Lo plebiscitario y lo representativo se funden en el proceso que permite elegir gobernantes y representantes populares. Es el caso de que muchas otras autoridades, particularmente los integrantes del Poder Judicial son electas democráticamente a través de una decisión mayoritaria de un órgano colegiado electo por voto popular. Lo mismo ocurre para ciertas designaciones de autoridades de relevancia, para el caso mexicano los integrantes de órganos constitucionales autónomos como el Banco de México, el Instituto Nacional Electoral, la Comisión Federal de Competencia Económica, funcionarios hacendarios y diplomáticos o directivos de entidades de relevancia como la CNDH.

La democracia directa enfrenta problemas prácticos en todas partes, particularmente la dificultad para que los ciudadanos participen de estos procesos a fin que sea una mayoría robusta en participación y votación la que resuelva la consulta popular.

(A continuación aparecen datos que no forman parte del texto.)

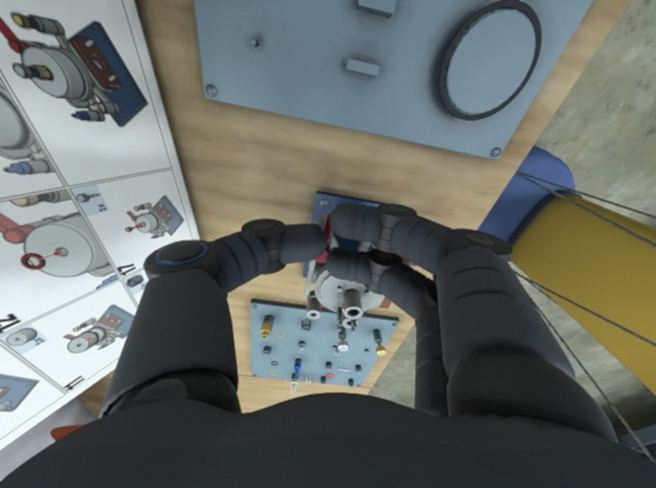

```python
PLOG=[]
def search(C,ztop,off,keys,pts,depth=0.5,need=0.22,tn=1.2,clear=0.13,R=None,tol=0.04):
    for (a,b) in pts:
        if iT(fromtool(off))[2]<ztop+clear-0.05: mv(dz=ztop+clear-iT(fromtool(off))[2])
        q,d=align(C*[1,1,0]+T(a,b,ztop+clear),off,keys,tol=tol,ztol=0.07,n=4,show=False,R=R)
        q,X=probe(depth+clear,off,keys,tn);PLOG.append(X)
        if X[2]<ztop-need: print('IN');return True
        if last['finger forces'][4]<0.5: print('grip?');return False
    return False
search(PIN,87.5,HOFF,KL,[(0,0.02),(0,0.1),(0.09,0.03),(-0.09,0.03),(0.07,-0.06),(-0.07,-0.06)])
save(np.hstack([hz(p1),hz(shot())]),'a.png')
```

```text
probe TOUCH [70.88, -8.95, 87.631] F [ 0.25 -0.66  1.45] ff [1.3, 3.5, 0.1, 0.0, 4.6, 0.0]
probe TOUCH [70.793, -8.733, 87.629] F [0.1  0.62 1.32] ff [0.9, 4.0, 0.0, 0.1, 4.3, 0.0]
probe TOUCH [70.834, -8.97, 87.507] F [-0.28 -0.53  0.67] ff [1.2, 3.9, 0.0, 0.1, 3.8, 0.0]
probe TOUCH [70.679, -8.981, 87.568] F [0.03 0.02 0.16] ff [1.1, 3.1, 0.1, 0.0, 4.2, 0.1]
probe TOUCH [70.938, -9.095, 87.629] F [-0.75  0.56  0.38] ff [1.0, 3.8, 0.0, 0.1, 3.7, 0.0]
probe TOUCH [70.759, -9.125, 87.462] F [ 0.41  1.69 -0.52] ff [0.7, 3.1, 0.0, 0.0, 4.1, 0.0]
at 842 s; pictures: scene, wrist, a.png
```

Recientemente los constituyentes erraron en determinar para una decisión crítica como es la revocación de mandato de gobernadores y presidente, que es suficiente 40 por ciento para que la determinación sea vinculatoria. En todo caso lo que debió determinarse es que la participación y el número de votos debiera ser superior al de la elección que eligió al ejecutivo del caso, de otra manera una minoría prevalecería sobre una mayoría. Es evidente que el problema se agrava si se reduce a 30 por ciento la participación.

Las razones para la elección indirecta de autoridades es que el voto popular no es garantía de que se opte por los mejores, especialmente cuando se requiere de un perfil técnico, experiencia o especialidad. Nadie elige cirujanos por votación. Dar curso a la designación de juzgadores por voto popular no solo es una aberración, sino que acaba con el supuesto obligado de la justicia: la imparcialidad, a la vez que genera su politización, es decir, servir a una causa por encima de la legalidad.